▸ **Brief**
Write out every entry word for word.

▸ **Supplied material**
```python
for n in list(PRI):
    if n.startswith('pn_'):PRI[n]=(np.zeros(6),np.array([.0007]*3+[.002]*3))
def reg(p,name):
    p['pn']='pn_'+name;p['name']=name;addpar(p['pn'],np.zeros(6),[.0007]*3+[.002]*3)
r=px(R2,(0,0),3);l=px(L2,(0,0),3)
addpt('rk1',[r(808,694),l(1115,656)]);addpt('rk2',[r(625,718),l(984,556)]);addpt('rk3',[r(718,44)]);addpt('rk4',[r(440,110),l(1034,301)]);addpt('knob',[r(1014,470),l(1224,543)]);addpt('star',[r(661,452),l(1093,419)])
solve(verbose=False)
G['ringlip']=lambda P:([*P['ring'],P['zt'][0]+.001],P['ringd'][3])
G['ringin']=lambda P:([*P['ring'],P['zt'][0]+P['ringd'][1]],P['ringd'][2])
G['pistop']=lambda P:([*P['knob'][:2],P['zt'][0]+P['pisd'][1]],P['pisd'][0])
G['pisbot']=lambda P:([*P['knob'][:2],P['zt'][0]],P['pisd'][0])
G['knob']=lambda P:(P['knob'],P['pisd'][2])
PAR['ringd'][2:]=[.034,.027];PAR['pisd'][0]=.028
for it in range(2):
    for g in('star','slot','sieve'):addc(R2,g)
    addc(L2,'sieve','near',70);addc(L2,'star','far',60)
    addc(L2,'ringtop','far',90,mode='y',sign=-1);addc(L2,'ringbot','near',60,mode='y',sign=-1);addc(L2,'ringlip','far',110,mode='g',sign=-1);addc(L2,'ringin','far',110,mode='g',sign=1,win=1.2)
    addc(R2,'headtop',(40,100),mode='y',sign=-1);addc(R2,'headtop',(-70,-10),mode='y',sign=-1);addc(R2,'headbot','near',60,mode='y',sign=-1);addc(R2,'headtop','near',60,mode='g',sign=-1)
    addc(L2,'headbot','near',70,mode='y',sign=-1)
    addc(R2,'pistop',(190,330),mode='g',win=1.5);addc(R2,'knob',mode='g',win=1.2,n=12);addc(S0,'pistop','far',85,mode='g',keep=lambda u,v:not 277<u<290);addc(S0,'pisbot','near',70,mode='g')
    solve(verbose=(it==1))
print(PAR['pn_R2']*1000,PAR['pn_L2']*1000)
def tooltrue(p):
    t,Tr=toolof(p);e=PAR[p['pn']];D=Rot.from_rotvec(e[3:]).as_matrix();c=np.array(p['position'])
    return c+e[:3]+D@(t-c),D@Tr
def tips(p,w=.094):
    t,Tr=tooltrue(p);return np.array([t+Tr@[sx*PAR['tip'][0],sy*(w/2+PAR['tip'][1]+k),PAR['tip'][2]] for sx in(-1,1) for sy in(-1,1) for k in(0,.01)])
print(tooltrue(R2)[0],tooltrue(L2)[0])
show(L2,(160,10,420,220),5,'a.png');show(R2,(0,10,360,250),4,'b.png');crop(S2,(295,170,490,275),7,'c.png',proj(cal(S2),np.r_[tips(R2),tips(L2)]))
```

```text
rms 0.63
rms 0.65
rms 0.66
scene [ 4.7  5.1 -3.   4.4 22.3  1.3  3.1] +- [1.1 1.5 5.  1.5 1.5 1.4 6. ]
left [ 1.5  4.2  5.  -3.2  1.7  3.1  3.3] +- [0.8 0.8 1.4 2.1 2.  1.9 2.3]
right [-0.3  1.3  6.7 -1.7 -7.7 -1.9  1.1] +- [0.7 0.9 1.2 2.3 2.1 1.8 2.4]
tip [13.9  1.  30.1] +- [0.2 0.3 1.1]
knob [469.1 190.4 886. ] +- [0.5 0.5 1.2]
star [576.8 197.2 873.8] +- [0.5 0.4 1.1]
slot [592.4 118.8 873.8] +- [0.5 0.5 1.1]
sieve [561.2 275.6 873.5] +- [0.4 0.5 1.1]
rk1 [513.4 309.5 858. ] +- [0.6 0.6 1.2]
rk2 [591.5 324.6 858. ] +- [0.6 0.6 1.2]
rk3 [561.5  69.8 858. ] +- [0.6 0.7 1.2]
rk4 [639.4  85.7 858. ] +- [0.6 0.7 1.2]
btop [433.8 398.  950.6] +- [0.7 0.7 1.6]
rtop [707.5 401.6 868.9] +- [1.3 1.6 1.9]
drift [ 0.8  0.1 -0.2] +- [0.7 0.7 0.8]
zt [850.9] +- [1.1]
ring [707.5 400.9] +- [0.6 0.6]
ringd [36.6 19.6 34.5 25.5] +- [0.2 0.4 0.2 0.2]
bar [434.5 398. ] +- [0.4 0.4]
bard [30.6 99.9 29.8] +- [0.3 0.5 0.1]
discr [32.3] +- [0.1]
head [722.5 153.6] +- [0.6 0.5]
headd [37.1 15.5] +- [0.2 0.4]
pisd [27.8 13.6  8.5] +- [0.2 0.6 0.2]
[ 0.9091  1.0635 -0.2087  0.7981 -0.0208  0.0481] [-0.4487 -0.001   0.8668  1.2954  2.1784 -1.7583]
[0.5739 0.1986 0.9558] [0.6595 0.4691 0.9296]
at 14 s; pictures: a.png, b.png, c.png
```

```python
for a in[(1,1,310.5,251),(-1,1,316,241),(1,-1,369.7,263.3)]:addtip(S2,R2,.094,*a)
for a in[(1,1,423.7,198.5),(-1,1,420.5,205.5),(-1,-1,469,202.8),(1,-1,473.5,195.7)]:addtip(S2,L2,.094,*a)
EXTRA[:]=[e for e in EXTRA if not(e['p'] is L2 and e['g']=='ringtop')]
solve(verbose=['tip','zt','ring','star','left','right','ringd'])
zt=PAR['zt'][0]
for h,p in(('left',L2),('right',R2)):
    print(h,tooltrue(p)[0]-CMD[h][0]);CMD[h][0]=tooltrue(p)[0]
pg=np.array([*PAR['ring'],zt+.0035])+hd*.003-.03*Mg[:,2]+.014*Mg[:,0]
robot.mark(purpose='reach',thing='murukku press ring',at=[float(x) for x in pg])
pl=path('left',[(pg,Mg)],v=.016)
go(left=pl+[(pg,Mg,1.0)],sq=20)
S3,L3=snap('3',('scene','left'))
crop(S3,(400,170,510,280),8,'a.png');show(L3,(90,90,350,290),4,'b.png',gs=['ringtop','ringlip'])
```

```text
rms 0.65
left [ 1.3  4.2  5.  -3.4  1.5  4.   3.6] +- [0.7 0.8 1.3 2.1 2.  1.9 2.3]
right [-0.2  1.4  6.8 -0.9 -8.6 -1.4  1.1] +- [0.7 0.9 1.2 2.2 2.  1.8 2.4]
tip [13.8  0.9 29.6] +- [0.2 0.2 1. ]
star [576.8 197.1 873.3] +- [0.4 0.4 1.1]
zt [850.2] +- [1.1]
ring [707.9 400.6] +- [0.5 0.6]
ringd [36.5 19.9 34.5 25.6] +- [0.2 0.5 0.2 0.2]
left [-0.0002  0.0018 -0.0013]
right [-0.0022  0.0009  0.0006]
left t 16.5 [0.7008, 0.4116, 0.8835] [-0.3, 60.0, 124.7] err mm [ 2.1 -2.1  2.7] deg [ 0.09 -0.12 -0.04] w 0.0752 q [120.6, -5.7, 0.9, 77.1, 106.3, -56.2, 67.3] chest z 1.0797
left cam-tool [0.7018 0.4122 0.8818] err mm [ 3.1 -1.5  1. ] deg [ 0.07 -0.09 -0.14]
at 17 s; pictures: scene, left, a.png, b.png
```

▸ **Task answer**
```python
for n in list(PRI):
    if n.startswith('pn_'):PRI[n]=(np.zeros(6),np.array([.0007]*3+[.002]*3))
def reg(p,name):
    p['pn']='pn_'+name;p['name']=name;addpar(p['pn'],np.zeros(6),[.0007]*3+[.002]*3)
r=px(R2,(0,0),3);l=px(L2,(0,0),3)
addpt('rk1',[r(808,694),l(1115,656)]);addpt('rk2',[r(625,718),l(984,556)]);addpt('rk3',[r(718,44)]);addpt('rk4',[r(440,110),l(1034,301)]);addpt('knob',[r(1014,470),l(1224,543)]);addpt('star',[r(661,452),l(1093,419)])
solve(verbose=False)
G['ringlip']=lambda P:([*P['ring'],P['zt'][0]+.001],P['ringd'][3])
G['ringin']=lambda P:([*P['ring'],P['zt'][0]+P['ringd'][1]],P['ringd'][2])
G['pistop']=lambda P:([*P['knob'][:2],P['zt'][0]+P['pisd'][1]],P['pisd'][0])
G['pisbot']=lambda P:([*P['knob'][:2],P['zt'][0]],P['pisd'][0])
G['knob']=lambda P:(P['knob'],P['pisd'][2])
PAR['ringd'][2:]=[.034,.027];PAR['pisd'][0]=.028
for it in range(2):
    for g in('star','slot','sieve'):addc(R2,g)
    addc(L2,'sieve','near',70);addc(L2,'star','far',60)
    addc(L2,'ringtop','far',90,mode='y',sign=-1);addc(L2,'ringbot','near',60,mode='y',sign=-1);addc(L2,'ringlip','far',110,mode='g',sign=-1);addc(L2,'ringin','far',110,mode='g',sign=1,win=1.2)
    addc(R2,'headtop',(40,100),mode='y',sign=-1);addc(R2,'headtop',(-70,-10),mode='y',sign=-1);addc(R2,'headbot','near',60,mode='y',sign=-1);addc(R2,'headtop','near',60,mode='g',sign=-1)
    addc(L2,'headbot','near',70,mode='y',sign=-1)
    addc(R2,'pistop',(190,330),mode='g',win=1.5);addc(R2,'knob',mode='g',win=1.2,n=12);addc(S0,'pistop','far',85,mode='g',keep=lambda u,v:not 277<u<290);addc(S0,'pisbot','near',70,mode='g')
    solve(verbose=(it==1))
print(PAR['pn_R2']*1000,PAR['pn_L2']*1000)
def tooltrue(p):
    t,Tr=toolof(p);e=PAR[p['pn']];D=Rot.from_rotvec(e[3:]).as_matrix();c=np.array(p['position'])
    return c+e[:3]+D@(t-c),D@Tr
def tips(p,w=.094):
    t,Tr=tooltrue(p);return np.array([t+Tr@[sx*PAR['tip'][0],sy*(w/2+PAR['tip'][1]+k),PAR['tip'][2]] for sx in(-1,1) for sy in(-1,1) for k in(0,.01)])
print(tooltrue(R2)[0],tooltrue(L2)[0])
show(L2,(160,10,420,220),5,'a.png');show(R2,(0,10,360,250),4,'b.png');crop(S2,(295,170,490,275),7,'c.png',proj(cal(S2),np.r_[tips(R2),tips(L2)]))
```

```text
rms 0.63
rms 0.65
rms 0.66
scene [ 4.7  5.1 -3.   4.4 22.3  1.3  3.1] +- [1.1 1.5 5.  1.5 1.5 1.4 6. ]
left [ 1.5  4.2  5.  -3.2  1.7  3.1  3.3] +- [0.8 0.8 1.4 2.1 2.  1.9 2.3]
right [-0.3  1.3  6.7 -1.7 -7.7 -1.9  1.1] +- [0.7 0.9 1.2 2.3 2.1 1.8 2.4]
tip [13.9  1.  30.1] +- [0.2 0.3 1.1]
knob [469.1 190.4 886. ] +- [0.5 0.5 1.2]
star [576.8 197.2 873.8] +- [0.5 0.4 1.1]
slot [592.4 118.8 873.8] +- [0.5 0.5 1.1]
sieve [561.2 275.6 873.5] +- [0.4 0.5 1.1]
rk1 [513.4 309.5 858. ] +- [0.6 0.6 1.2]
rk2 [591.5 324.6 858. ] +- [0.6 0.6 1.2]
rk3 [561.5  69.8 858. ] +- [0.6 0.7 1.2]
rk4 [639.4  85.7 858. ] +- [0.6 0.7 1.2]
btop [433.8 398.  950.6] +- [0.7 0.7 1.6]
rtop [707.5 401.6 868.9] +- [1.3 1.6 1.9]
drift [ 0.8  0.1 -0.2] +- [0.7 0.7 0.8]
zt [850.9] +- [1.1]
ring [707.5 400.9] +- [0.6 0.6]
ringd [36.6 19.6 34.5 25.5] +- [0.2 0.4 0.2 0.2]
bar [434.5 398. ] +- [0.4 0.4]
bard [30.6 99.9 29.8] +- [0.3 0.5 0.1]
discr [32.3] +- [0.1]
head [722.5 153.6] +- [0.6 0.5]
headd [37.1 15.5] +- [0.2 0.4]
pisd [27.8 13.6  8.5] +- [0.2 0.6 0.2]
[ 0.9091  1.0635 -0.2087  0.7981 -0.0208  0.0481] [-0.4487 -0.001   0.8668  1.2954  2.1784 -1.7583]
[0.5739 0.1986 0.9558] [0.6595 0.4691 0.9296]
at 14 s; pictures: a.png, b.png, c.png
```

```python
for a in[(1,1,310.5,251),(-1,1,316,241),(1,-1,369.7,263.3)]:addtip(S2,R2,.094,*a)
for a in[(1,1,423.7,198.5),(-1,1,420.5,205.5),(-1,-1,469,202.8),(1,-1,473.5,195.7)]:addtip(S2,L2,.094,*a)
EXTRA[:]=[e for e in EXTRA if not(e['p'] is L2 and e['g']=='ringtop')]
solve(verbose=['tip','zt','ring','star','left','right','ringd'])
zt=PAR['zt'][0]
for h,p in(('left',L2),('right',R2)):
    print(h,tooltrue(p)[0]-CMD[h][0]);CMD[h][0]=tooltrue(p)[0]
pg=np.array([*PAR['ring'],zt+.0035])+hd*.003-.03*Mg[:,2]+.014*Mg[:,0]
robot.mark(purpose='reach',thing='murukku press ring',at=[float(x) for x in pg])
pl=path('left',[(pg,Mg)],v=.016)
go(left=pl+[(pg,Mg,1.0)],sq=20)
S3,L3=snap('3',('scene','left'))
crop(S3,(400,170,510,280),8,'a.png');show(L3,(90,90,350,290),4,'b.png',gs=['ringtop','ringlip'])
```

```text
rms 0.65
left [ 1.3  4.2  5.  -3.4  1.5  4.   3.6] +- [0.7 0.8 1.3 2.1 2.  1.9 2.3]
right [-0.2  1.4  6.8 -0.9 -8.6 -1.4  1.1] +- [0.7 0.9 1.2 2.2 2.  1.8 2.4]
tip [13.8  0.9 29.6] +- [0.2 0.2 1. ]
star [576.8 197.1 873.3] +- [0.4 0.4 1.1]
zt [850.2] +- [1.1]
ring [707.9 400.6] +- [0.5 0.6]
ringd [36.5 19.9 34.5 25.6] +- [0.2 0.5 0.2 0.2]
left [-0.0002  0.0018 -0.0013]
right [-0.0022  0.0009  0.0006]
left t 16.5 [0.7008, 0.4116, 0.8835] [-0.3, 60.0, 124.7] err mm [ 2.1 -2.1  2.7] deg [ 0.09 -0.12 -0.04] w 0.0752 q [120.6, -5.7, 0.9, 77.1, 106.3, -56.2, 67.3] chest z 1.0797
left cam-tool [0.7018 0.4122 0.8818] err mm [ 3.1 -1.5  1. ] deg [ 0.07 -0.09 -0.14]
at 17 s; pictures: scene, left, a.png, b.png
```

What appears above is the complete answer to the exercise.